ODEM ist daher ein treffender Titel des gemeinsam konzipierten offenen

Arbeitszyklus. Denn Odem, das ist die Luft, der Hauch, der Atem, das Pneuma,

ja das Wesen des Menschen. Dazu in der christlichen Rezeption der

amibivalente Blick auf das Gegenüber, das Fleisch - einerseits Sitz der Triebe,

der Sünde, aber auch Metapher für die ursprüngliche Unschuld, man denke

an „das nackte Fleisch“ von Adam und Eva vor dem Sündenfall.

In diese hermeneutische Tradition hinein spricht Finja Sander mit ihrem Körper -

immer in Anwesenheit der großformatigen Papiertafeln von Daniel M.E. Schaal.

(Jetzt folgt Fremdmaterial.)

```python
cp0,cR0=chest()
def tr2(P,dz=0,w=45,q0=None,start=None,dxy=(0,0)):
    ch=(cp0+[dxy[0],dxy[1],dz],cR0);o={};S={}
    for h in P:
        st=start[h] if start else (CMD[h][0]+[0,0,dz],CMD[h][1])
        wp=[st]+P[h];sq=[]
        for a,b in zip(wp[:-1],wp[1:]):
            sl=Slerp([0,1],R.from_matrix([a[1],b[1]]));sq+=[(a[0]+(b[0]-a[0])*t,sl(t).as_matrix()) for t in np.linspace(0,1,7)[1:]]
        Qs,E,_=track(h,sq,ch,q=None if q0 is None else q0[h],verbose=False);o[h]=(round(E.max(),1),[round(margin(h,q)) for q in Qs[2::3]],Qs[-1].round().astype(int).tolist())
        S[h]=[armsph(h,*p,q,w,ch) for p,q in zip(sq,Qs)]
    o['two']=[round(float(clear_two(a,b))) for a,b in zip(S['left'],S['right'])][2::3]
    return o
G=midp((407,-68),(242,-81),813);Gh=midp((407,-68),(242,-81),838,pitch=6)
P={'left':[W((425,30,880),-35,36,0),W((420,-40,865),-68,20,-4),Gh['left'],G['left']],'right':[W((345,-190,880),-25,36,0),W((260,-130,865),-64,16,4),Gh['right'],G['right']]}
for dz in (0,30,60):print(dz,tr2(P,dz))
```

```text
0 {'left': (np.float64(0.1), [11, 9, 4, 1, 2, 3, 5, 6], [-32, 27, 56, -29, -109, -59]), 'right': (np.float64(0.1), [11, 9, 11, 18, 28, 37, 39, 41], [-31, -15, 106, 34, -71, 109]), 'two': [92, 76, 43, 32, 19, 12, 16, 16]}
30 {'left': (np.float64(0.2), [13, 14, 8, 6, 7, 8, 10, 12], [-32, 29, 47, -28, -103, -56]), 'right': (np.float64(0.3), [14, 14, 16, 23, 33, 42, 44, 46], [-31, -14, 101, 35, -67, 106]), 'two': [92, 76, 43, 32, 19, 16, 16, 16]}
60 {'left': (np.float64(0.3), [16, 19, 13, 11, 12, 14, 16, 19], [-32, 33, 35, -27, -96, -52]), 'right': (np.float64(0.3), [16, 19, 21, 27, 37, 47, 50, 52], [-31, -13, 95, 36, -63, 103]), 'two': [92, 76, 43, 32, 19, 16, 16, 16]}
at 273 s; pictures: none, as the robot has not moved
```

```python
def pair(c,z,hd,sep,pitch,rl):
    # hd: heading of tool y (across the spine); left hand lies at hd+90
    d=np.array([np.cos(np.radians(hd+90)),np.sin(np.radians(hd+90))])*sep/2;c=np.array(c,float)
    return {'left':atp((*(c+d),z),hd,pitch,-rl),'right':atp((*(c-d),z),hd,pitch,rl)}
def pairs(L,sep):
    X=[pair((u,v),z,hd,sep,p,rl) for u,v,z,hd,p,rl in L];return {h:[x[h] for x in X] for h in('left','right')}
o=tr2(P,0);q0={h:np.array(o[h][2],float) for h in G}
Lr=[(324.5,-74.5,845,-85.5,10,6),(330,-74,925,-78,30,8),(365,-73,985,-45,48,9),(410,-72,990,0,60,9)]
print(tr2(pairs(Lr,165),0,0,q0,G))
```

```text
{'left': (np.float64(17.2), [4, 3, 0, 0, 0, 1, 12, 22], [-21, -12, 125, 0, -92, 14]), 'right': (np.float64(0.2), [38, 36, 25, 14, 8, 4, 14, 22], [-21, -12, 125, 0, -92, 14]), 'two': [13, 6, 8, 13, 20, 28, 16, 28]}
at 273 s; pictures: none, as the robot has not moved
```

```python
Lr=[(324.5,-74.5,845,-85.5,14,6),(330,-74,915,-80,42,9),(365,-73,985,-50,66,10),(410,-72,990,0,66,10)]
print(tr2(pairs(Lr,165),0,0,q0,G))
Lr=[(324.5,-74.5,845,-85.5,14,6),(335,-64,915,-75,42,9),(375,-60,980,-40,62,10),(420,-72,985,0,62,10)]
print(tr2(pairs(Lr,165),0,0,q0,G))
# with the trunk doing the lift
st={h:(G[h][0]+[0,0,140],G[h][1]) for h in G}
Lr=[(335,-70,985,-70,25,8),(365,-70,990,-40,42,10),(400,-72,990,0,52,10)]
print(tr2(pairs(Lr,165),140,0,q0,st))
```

Es ist daher geradezu konsequent, wenn die beiden Künstler*Innen ihre

gemeinsamen Unternehmungen auch in sakralen Räumen, in Kirchen

geschehen lassen. Sicherlich grenzt es für viele Betrachter an Blasphemie, wenn die Künstlerin ihr nacktes Fleisch sogar hier inszeniert. Aber egal wo; es ist immer der

Verzicht auf (Ver-) Kleidung, der den Betrachter unmittelbar mit seinen ganz

eigenen Projektionen konfrontiert. Nichts „Objektives“, sondern allein der

begrenzte Blick jedes Einzelnen durch die Brille der jeweils „erlernten“

sexuellen, sozio-kulturellen, historischen, moralischen Muster spiegelt sich

hier wider. Wer das erkennt, kann frei werden für jenes „Ecce homo! (...)"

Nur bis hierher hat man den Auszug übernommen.